Virgin Media has announced that its London Underground Wi-Fi network will remain free for the remainder of 2012.
The service was switched on ahead of the London Olympics at over 70 stations, with a total of 120 expected to be online before the year's end.
Virgin had planned to start charging for the service once the Paralympic Games were over but announced on Wednesday it would remain free until 2013.
The move will be met with glee by regular commuters on the Underground, with the service clearly proving hugely popular both during the Olympics and beyond.
On 27 September, Virgin reported seeing the busiest traffic day to date with over one million unique connections made across the network, and it continues to grow in use, with 1.12 million connections made on 12 October.
Gareth Powell, London Underground's director of strategy and service development, said the organisation was confident its work alongside Virgin would ensure all stations were hooked up before the year's end.
"Wi-Fi at tube stations is proving to be a very popular service with up-to-the-minute travel information and journey planner at passengers' fingertips," he said.
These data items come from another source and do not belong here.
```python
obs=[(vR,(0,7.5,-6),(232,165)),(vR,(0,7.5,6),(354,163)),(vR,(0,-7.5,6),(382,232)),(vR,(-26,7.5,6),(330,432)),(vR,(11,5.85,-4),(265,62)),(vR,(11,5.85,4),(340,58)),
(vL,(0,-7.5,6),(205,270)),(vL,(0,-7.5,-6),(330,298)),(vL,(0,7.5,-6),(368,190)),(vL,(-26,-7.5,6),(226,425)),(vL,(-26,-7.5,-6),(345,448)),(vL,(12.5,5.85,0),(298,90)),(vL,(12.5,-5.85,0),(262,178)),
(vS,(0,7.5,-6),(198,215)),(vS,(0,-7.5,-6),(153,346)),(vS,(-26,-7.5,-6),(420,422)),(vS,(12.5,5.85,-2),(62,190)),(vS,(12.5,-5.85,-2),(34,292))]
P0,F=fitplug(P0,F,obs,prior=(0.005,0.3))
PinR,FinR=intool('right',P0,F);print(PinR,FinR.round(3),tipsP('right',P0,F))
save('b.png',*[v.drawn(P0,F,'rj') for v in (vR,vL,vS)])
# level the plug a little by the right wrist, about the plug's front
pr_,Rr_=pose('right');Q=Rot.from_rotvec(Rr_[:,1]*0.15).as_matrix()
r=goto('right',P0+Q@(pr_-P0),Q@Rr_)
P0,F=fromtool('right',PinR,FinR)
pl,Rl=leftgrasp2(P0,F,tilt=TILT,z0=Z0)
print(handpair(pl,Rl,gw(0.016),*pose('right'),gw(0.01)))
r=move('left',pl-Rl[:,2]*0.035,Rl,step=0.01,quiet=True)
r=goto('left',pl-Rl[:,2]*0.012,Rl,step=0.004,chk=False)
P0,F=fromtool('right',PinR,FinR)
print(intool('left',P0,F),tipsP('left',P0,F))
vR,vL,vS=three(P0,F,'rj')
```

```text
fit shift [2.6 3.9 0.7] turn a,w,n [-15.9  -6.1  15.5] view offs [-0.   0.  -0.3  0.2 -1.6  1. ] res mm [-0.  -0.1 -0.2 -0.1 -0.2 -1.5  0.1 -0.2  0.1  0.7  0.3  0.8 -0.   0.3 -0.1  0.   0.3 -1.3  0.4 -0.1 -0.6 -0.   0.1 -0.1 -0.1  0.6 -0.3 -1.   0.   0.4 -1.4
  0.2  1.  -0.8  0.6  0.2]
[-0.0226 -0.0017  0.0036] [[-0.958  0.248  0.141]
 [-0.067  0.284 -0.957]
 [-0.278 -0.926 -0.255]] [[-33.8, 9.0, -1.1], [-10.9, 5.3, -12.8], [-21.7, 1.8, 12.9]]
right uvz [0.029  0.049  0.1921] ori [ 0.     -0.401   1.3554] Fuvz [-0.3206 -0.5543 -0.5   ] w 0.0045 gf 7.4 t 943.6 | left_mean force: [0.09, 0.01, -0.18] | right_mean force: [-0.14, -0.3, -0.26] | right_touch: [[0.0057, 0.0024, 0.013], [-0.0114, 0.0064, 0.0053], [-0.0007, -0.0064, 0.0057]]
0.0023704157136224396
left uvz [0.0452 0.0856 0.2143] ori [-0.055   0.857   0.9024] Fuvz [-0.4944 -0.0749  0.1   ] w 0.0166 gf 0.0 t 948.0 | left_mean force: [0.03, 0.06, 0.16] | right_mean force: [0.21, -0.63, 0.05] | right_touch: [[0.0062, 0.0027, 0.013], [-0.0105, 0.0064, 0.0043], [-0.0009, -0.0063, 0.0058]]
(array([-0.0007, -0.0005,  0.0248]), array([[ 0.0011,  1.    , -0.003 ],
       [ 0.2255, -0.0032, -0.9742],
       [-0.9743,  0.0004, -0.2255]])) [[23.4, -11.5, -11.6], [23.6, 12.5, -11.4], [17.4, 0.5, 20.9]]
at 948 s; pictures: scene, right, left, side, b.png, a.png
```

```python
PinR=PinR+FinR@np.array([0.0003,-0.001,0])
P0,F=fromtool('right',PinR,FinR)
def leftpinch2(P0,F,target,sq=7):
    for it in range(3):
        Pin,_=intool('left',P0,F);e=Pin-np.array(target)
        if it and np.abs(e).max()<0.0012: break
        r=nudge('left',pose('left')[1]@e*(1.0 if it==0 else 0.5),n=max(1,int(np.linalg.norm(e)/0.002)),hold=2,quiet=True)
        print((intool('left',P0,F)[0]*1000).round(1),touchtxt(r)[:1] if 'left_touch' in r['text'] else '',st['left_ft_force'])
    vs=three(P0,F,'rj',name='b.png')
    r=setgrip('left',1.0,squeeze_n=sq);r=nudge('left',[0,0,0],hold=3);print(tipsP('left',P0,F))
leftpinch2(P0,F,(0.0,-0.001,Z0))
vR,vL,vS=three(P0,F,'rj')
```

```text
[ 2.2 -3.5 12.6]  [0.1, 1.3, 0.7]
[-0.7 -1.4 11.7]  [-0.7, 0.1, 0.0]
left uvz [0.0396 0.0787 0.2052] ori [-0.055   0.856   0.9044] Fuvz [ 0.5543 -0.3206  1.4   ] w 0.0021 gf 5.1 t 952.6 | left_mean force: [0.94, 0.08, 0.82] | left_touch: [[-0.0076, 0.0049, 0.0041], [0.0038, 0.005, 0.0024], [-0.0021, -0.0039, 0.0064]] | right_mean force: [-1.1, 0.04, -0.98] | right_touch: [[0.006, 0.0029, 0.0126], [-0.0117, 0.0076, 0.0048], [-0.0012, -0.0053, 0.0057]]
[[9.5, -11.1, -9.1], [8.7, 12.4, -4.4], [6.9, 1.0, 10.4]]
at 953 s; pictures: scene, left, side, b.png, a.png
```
"There are already 72 London Underground stations online and our engineers are working in partnership with Virgin Media to continue the rollout in 2012."
Virgin confirmed it is also in talks with partners about the possibility of wholesaling the network. This could mean other providers could offer their customers access as a bundled service or add-on.
"We're in positive talks with potential wholesale partners to ensure a fantastic experience for all tube passengers throughout 2012 and beyond," added Jon James, executive director of broadband at Virgin Media.